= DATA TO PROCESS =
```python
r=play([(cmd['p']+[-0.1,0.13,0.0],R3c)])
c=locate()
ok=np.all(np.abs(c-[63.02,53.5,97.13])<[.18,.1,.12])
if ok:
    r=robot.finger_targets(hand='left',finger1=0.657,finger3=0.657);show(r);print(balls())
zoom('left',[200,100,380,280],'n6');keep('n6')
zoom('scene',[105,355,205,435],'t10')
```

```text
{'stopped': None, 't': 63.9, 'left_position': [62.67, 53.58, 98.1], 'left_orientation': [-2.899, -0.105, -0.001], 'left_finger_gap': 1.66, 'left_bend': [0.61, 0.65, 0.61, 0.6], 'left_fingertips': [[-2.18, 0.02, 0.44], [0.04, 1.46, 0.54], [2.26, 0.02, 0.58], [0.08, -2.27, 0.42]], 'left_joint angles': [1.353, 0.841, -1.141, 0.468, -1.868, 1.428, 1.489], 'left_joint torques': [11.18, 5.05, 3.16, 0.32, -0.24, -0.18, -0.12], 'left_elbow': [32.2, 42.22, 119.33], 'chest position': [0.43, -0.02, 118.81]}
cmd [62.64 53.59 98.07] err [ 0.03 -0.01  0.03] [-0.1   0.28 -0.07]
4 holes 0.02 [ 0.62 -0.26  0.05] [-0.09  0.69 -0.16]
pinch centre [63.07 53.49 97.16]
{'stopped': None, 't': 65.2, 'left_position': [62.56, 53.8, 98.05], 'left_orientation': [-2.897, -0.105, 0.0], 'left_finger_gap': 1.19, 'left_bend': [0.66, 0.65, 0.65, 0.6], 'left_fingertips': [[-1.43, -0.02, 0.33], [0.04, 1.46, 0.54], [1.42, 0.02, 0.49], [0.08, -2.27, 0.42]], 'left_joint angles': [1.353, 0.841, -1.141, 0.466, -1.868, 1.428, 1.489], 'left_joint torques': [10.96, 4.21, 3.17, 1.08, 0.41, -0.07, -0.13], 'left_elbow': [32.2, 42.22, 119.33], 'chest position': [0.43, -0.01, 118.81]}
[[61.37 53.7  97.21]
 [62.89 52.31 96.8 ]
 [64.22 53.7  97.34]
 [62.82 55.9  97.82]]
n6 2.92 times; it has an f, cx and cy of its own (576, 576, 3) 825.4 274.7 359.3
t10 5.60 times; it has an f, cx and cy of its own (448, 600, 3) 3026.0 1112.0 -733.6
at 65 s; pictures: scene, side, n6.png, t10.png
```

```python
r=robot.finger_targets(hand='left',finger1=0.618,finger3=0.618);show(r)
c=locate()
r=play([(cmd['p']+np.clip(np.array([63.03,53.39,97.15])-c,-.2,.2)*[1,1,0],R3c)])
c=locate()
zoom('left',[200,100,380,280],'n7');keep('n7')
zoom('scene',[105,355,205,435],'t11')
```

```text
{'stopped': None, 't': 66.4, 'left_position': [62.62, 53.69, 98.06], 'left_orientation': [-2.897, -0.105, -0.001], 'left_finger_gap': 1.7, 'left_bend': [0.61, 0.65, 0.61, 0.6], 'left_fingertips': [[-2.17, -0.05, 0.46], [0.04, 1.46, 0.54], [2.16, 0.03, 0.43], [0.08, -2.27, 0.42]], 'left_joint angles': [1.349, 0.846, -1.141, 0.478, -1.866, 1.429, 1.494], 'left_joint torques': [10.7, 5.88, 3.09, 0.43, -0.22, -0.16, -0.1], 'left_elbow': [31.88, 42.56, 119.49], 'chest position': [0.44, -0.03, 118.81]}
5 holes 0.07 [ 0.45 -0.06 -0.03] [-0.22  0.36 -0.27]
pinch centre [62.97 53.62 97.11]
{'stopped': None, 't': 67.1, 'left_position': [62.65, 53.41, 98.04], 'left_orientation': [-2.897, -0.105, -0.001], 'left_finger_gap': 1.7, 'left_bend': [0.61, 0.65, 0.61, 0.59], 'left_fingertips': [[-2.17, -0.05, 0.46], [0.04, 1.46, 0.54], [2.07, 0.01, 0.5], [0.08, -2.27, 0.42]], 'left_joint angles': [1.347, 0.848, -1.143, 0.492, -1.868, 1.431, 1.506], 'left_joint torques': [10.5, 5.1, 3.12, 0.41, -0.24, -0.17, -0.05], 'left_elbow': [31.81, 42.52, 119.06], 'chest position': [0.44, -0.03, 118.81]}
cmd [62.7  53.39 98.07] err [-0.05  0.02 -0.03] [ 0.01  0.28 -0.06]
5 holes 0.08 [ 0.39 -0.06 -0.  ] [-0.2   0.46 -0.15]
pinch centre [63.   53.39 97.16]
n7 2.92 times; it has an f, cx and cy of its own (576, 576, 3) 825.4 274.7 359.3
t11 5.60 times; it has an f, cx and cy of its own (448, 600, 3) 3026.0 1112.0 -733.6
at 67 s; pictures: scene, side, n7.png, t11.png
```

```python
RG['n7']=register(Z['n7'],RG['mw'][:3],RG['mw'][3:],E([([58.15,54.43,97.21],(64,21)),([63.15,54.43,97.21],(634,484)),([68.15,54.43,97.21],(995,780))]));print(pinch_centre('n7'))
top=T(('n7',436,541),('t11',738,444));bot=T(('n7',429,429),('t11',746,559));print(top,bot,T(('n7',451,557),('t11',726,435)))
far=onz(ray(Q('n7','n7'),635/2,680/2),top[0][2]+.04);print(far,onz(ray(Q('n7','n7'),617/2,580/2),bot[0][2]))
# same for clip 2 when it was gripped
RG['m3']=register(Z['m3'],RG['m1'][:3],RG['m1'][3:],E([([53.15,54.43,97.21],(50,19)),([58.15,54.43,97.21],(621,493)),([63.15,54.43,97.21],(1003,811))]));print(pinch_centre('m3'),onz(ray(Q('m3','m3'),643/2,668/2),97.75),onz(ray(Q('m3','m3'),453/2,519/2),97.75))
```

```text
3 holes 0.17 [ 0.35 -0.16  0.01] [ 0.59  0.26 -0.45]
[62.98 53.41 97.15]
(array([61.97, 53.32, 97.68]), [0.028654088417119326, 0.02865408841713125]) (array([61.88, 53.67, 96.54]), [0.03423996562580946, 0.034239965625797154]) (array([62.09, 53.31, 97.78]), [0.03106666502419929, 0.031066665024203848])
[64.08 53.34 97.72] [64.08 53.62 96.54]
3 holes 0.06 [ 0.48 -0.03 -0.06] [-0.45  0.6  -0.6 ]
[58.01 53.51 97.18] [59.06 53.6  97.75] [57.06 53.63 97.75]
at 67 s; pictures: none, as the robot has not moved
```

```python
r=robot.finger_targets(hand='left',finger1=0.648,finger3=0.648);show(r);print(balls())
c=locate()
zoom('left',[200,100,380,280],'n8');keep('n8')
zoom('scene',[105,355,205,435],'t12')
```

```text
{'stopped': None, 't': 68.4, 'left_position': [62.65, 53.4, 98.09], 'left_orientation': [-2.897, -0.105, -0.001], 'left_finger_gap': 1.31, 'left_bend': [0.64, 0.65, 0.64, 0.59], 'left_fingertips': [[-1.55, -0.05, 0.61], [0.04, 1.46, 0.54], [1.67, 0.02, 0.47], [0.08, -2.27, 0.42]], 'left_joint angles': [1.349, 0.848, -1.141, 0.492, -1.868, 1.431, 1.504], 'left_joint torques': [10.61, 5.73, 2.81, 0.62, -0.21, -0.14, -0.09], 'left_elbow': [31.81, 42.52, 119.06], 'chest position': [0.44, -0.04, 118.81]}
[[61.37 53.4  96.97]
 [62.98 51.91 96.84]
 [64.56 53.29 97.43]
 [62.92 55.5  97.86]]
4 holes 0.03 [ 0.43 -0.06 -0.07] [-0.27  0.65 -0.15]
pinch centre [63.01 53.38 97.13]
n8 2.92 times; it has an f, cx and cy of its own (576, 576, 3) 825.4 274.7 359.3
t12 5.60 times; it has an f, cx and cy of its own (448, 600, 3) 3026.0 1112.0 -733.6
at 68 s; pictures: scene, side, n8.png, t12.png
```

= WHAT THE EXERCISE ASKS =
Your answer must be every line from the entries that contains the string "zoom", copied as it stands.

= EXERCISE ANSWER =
zoom('left',[200,100,380,280],'n6');keep('n6')
zoom('scene',[105,355,205,435],'t10')
zoom('left',[200,100,380,280],'n7');keep('n7')
zoom('scene',[105,355,205,435],'t11')
zoom('left',[200,100,380,280],'n8');keep('n8')
zoom('scene',[105,355,205,435],'t12')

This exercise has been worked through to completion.